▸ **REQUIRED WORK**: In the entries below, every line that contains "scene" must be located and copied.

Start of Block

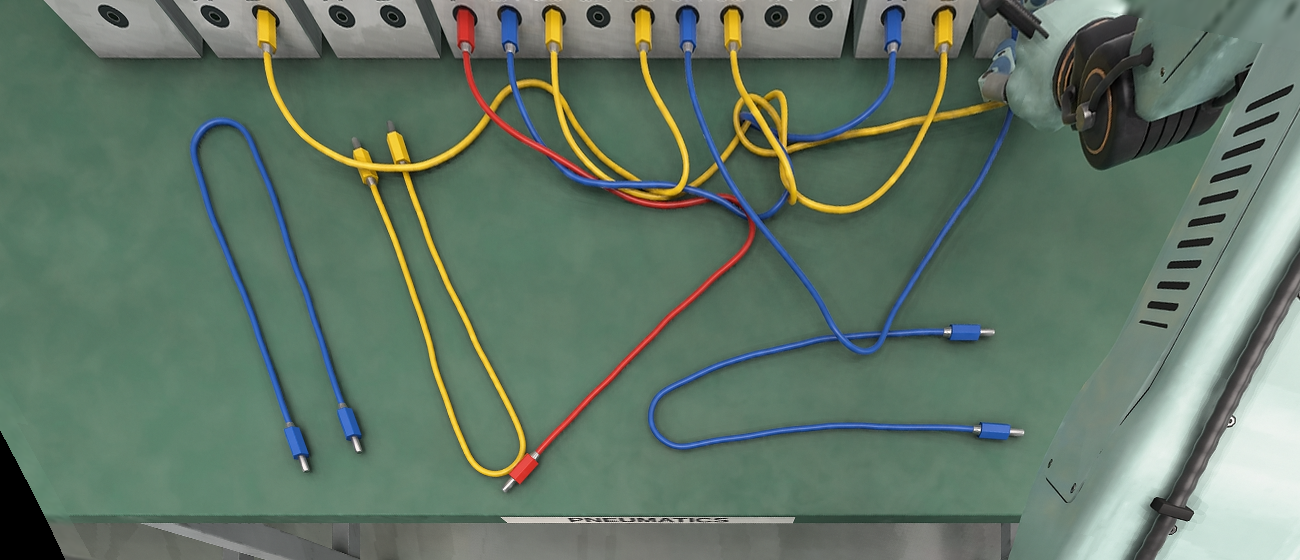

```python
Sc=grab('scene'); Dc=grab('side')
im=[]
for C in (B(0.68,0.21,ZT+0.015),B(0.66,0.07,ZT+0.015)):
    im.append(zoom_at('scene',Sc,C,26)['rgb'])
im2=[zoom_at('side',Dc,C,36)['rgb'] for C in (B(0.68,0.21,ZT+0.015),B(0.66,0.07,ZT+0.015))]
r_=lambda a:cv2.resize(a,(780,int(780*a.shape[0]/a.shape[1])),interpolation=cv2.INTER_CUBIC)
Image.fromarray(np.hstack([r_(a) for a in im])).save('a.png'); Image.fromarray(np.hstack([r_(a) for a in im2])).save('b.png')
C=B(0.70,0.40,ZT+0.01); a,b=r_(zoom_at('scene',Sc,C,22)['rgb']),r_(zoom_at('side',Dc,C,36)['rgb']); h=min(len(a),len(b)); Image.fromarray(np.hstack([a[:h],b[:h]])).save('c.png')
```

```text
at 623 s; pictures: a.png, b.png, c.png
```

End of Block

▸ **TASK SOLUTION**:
Sc=grab('scene'); Dc=grab('side')
    im.append(zoom_at('scene',Sc,C,26)['rgb'])
C=B(0.70,0.40,ZT+0.01); a,b=r_(zoom_at('scene',Sc,C,22)['rgb']),r_(zoom_at('side',Dc,C,36)['rgb']); h=min(len(a),len(b)); Image.fromarray(np.hstack([a[:h],b[:h]])).save('c.png')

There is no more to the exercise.